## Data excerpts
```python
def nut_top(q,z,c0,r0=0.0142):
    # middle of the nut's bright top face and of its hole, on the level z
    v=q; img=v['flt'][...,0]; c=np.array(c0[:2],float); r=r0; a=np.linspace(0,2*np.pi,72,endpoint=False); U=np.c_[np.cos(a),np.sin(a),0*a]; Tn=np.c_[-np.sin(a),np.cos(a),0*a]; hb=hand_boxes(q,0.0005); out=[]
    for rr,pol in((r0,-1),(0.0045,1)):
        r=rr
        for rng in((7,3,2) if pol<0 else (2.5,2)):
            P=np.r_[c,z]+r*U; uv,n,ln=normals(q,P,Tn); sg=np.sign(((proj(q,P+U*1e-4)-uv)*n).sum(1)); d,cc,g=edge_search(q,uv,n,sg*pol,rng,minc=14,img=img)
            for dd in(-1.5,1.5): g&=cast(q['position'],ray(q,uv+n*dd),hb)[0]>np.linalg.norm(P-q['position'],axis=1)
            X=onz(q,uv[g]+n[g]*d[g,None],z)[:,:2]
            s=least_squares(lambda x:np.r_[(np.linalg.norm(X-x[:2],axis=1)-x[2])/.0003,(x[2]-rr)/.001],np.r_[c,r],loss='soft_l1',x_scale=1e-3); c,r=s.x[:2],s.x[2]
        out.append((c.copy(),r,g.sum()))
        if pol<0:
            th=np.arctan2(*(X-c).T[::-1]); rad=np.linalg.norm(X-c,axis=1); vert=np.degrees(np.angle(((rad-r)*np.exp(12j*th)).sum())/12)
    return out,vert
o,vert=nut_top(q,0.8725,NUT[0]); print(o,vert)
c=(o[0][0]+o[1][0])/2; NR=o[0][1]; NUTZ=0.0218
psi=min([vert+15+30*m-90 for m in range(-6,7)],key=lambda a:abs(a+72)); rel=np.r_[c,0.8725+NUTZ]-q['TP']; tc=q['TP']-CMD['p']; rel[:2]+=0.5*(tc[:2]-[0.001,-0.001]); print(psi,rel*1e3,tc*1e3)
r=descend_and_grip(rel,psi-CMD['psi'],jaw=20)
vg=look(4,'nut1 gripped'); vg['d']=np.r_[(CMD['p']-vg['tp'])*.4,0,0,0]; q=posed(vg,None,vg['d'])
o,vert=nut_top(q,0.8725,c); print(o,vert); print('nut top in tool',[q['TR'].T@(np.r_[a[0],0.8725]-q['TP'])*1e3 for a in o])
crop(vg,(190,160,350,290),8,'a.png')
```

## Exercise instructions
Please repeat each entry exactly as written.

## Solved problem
```python
def nut_top(q,z,c0,r0=0.0142):
    # middle of the nut's bright top face and of its hole, on the level z
    v=q; img=v['flt'][...,0]; c=np.array(c0[:2],float); r=r0; a=np.linspace(0,2*np.pi,72,endpoint=False); U=np.c_[np.cos(a),np.sin(a),0*a]; Tn=np.c_[-np.sin(a),np.cos(a),0*a]; hb=hand_boxes(q,0.0005); out=[]
    for rr,pol in((r0,-1),(0.0045,1)):
        r=rr
        for rng in((7,3,2) if pol<0 else (2.5,2)):
            P=np.r_[c,z]+r*U; uv,n,ln=normals(q,P,Tn); sg=np.sign(((proj(q,P+U*1e-4)-uv)*n).sum(1)); d,cc,g=edge_search(q,uv,n,sg*pol,rng,minc=14,img=img)
            for dd in(-1.5,1.5): g&=cast(q['position'],ray(q,uv+n*dd),hb)[0]>np.linalg.norm(P-q['position'],axis=1)
            X=onz(q,uv[g]+n[g]*d[g,None],z)[:,:2]
            s=least_squares(lambda x:np.r_[(np.linalg.norm(X-x[:2],axis=1)-x[2])/.0003,(x[2]-rr)/.001],np.r_[c,r],loss='soft_l1',x_scale=1e-3); c,r=s.x[:2],s.x[2]
        out.append((c.copy(),r,g.sum()))
        if pol<0:
            th=np.arctan2(*(X-c).T[::-1]); rad=np.linalg.norm(X-c,axis=1); vert=np.degrees(np.angle(((rad-r)*np.exp(12j*th)).sum())/12)
    return out,vert
o,vert=nut_top(q,0.8725,NUT[0]); print(o,vert)
c=(o[0][0]+o[1][0])/2; NR=o[0][1]; NUTZ=0.0218
psi=min([vert+15+30*m-90 for m in range(-6,7)],key=lambda a:abs(a+72)); rel=np.r_[c,0.8725+NUTZ]-q['TP']; tc=q['TP']-CMD['p']; rel[:2]+=0.5*(tc[:2]-[0.001,-0.001]); print(psi,rel*1e3,tc*1e3)
r=descend_and_grip(rel,psi-CMD['psi'],jaw=20)
vg=look(4,'nut1 gripped'); vg['d']=np.r_[(CMD['p']-vg['tp'])*.4,0,0,0]; q=posed(vg,None,vg['d'])
o,vert=nut_top(q,0.8725,c); print(o,vert); print('nut top in tool',[q['TR'].T@(np.r_[a[0],0.8725]-q['TP'])*1e3 for a in o])
crop(vg,(190,160,350,290),8,'a.png')
```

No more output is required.